March 23

Spanish-born Toribio, a 16th century bishop, upheld the rights of Peru’s indigenous peoples and became one of the first canonized saints of the Americas.

“Santo Toribio Alfonso de Mogrovejo, Arzobispo de Lima,” painted by an unknown artist in the second half of the 17th century, is located in the National Museum of Fine Arts in Buenos Aires, Argentina. (Public Domain/WIKIMEDIA COMMONS)

Toribio was born in Spain in 1538 to a noble family in the kingdom of Leon. He frequently prayed, fasted and gave to the poor, even as a child, and eventually developed the daily habit of praying the Rosary along with the Little Office of the Blessed Virgin Mary.

He went on to study law at the University of Salamanca, and eventually served as a judge for five years in Granada. His judicial wisdom and diligence drew the attention of King Philip II, who wanted Toribio — who was still a layman — to be consecrated as a missionary archbishop for the Spanish colony of Peru.
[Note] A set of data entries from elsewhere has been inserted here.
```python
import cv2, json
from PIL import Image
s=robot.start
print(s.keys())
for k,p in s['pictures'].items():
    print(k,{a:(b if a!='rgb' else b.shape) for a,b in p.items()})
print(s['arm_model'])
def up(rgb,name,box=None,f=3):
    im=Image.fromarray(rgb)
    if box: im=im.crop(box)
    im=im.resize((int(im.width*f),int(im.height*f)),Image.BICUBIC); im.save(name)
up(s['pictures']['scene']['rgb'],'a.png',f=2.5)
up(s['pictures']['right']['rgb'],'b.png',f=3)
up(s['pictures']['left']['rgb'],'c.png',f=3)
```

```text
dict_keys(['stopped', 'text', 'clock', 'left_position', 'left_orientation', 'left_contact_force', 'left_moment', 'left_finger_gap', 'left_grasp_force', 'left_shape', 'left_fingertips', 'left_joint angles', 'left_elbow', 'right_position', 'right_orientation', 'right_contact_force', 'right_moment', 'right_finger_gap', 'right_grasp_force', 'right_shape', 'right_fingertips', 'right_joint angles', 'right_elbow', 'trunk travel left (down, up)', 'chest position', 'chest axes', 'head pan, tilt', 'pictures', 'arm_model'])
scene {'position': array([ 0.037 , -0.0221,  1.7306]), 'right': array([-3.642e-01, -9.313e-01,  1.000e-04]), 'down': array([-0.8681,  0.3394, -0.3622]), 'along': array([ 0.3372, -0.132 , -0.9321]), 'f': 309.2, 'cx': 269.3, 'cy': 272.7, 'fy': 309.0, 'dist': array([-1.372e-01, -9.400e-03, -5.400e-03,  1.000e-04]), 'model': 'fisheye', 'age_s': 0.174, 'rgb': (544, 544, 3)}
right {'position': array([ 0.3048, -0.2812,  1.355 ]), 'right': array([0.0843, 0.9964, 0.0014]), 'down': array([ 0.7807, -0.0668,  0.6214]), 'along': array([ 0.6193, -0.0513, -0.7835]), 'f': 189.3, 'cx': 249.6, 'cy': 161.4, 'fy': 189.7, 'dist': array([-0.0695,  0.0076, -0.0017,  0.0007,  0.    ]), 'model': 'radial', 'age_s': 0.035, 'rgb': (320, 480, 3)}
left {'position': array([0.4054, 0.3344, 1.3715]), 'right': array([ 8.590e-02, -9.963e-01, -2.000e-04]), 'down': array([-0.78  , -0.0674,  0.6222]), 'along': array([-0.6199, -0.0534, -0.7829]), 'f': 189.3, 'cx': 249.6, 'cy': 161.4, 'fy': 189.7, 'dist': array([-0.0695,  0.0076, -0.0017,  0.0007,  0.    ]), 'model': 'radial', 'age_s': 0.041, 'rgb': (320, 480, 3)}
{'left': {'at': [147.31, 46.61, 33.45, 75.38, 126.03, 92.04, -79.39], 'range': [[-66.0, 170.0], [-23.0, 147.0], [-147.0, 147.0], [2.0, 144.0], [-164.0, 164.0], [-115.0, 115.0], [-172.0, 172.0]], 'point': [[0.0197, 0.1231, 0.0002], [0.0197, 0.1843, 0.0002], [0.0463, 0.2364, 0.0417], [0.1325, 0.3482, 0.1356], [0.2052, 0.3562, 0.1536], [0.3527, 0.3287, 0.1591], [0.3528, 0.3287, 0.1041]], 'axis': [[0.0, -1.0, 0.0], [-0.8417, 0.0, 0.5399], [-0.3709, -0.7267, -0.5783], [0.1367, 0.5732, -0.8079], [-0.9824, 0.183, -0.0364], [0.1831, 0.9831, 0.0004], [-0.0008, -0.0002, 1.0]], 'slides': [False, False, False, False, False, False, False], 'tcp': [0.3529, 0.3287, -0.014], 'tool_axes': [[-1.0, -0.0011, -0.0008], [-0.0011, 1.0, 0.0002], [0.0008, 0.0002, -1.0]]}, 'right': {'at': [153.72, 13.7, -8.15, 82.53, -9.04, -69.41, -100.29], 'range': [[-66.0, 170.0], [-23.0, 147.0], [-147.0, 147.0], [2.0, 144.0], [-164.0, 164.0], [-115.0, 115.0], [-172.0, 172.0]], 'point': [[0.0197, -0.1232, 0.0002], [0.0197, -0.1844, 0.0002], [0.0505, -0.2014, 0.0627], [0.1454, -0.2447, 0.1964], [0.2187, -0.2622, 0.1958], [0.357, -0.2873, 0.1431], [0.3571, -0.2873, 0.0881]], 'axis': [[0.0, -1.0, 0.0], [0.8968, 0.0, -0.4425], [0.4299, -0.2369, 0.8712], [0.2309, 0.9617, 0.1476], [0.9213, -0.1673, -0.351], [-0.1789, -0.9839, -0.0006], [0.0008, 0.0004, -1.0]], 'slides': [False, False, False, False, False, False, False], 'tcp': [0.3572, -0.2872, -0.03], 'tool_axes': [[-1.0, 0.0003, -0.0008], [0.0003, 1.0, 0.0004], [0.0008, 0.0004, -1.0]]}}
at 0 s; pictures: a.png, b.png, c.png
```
Toribio became greatly dismayed, protesting to the king and Church authorities that he was not even a priest and could not possibly accept the charge. In a series of letters, he pled that he was not personally capable of serving as the Archbishop of Lima — nor, he reminded them, did canon law permit a layman to become an archbishop.

Eventually, however, he had little choice but to comply. He was consecrated as a bishop in 1581, at the age of 43, and immediately left for Lima, Peru.

This monument to St. Toribio of Mogrovejo is located in his home village of Mayorga, Valladolid, Spain. (Rondador [CC BY-SA 4.0]/WIKIMEDIA COMMONS)

The new archbishop undertook to travel throughout the rugged and mountainous diocese, where he observed many of the worst effects of colonialism — both upon the enslaved and oppressed natives and on many of the colonists who seemed to have lost their souls in the pursuit of wealth.

He responded with constant prayer and penance, as he traveled throughout his territory administering the sacraments, teaching the Catholic faith and establishing schools, seminaries and hospitals.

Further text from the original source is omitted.